Cumulative Distribution Function calculation

Question

I've got a question here that I've been working and I've ran into some difficulty.

"Let X be a mixed random variable with distribution function:

F(x) = 0 if x < 0

   cx + 1/4 if 0 <= x < 1 (c is some constant)

   1/3  if 1 <= x <2

   1    if x >= 2

As for my notation above, I'm unfamiliar with LaTex, but what I'm trying to show you is a piecewise function. Here <= means "less than or equal to".

Now the question asks to find the value of c, given the expected value is 1. Here is what I have done:

First, find the values of the probabilities at 0,1 and 2

Using limits, we find P(X=0) is 1/4. Similiarly, we find P(X=1) is 1/12 -c (here I subtracted c+1/4 from 1/3, using the idea of limits again)

Finally, we find P(X=2) is 1- 1/3 = 2/3.

Now, use these values to calculate the expected value:

Here is where the confusion arises. First, I split the E[X] into three components:

1) the definite integral of d/dx [(cx + 1/4)times x] between 0 and 1

2) 1/12 - c times 1

3) 2 times 2/3

Now, I add these all up and equate:

c/2 +4/3 +1/12 -c = 1,

hence solving c = 5/6, however this leads to a negative probability for P(X=1), as 1/12 - 5/6 is less than zero.
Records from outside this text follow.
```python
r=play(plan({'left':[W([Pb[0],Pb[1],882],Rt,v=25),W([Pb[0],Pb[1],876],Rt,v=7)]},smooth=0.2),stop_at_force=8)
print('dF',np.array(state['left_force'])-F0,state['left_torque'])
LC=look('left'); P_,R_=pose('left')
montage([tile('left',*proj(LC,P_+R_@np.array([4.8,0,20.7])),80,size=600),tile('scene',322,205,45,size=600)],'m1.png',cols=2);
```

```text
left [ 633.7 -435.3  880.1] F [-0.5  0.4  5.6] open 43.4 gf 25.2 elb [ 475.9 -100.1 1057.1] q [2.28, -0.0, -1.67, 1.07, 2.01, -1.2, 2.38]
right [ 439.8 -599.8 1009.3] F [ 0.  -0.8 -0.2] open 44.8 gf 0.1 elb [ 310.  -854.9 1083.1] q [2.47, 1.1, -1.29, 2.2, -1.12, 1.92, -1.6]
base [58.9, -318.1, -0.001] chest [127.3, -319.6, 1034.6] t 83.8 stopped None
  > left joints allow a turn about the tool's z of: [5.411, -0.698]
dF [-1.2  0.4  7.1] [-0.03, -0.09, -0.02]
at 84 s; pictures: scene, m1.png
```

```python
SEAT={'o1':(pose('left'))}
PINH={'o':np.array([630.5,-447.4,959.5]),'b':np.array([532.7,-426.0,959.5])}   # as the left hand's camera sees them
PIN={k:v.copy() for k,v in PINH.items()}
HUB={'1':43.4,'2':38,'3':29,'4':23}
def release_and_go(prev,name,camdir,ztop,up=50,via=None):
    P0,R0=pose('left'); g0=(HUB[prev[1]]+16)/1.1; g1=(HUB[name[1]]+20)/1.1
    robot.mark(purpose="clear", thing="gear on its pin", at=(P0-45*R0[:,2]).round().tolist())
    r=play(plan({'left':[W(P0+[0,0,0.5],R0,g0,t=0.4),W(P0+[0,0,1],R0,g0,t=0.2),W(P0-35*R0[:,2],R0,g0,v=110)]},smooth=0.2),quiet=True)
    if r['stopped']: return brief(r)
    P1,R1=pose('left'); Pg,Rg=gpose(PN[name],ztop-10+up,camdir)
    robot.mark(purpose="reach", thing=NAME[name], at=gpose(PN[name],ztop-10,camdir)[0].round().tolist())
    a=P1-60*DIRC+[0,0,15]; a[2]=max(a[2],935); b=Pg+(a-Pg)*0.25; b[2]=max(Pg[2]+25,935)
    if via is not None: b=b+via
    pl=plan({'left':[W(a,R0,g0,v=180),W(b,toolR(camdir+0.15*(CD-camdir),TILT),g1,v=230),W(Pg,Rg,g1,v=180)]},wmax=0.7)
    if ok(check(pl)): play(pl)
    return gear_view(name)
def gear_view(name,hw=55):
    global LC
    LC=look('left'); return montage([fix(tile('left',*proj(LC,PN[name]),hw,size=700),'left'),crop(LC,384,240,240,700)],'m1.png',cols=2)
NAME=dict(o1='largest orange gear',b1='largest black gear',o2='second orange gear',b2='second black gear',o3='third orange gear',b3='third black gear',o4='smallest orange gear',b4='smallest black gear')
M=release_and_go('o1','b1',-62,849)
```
Where have I gone wrong in my above calculations? I think it's to do with my expected value calculation.

Answer 1

Your calculations are all correct. Even with somewhat less work than you did, one can see that it is impossible for the mean to be $1$. Our random variable is non-negative, and is equal to $2$ with probability $2/3$, so has it has mean at least $4/3$. Presumably there is a typo in the description of the cumulative distribution function.

Answer 2

Problems involving mixed random variables are sometimes easier to solve using an alternative definition of the expected value. For a nonnegative random variable, which is what you have, this alternative definition is

$$E[X] = \int_0^{\infty} [1 - F(x)]\,\mathrm dx$$ where the square brackets should not be removed and the integral on the right expressed as the difference of two integrals from $0$ to $\infty$. For your CDF, you can write $$E[X] = \int_0^1 \left[\frac{3}{4} - cx \right]\,\mathrm dx + \int_1^2 \frac{2}{3}\,\mathrm dx + \int_0^{\infty} 0 \,\mathrm dx$$ So, compute the value of the integrals which will give you a function $g(c)$ of $c$, set $E[X] = g(c) = 1$, and solve for $c$.

Edit: Ooops, as André's answer shows, you will get a nonsensical answer if you follow the above procedure for your CDF, but the idea will work for a correctly formulated problem.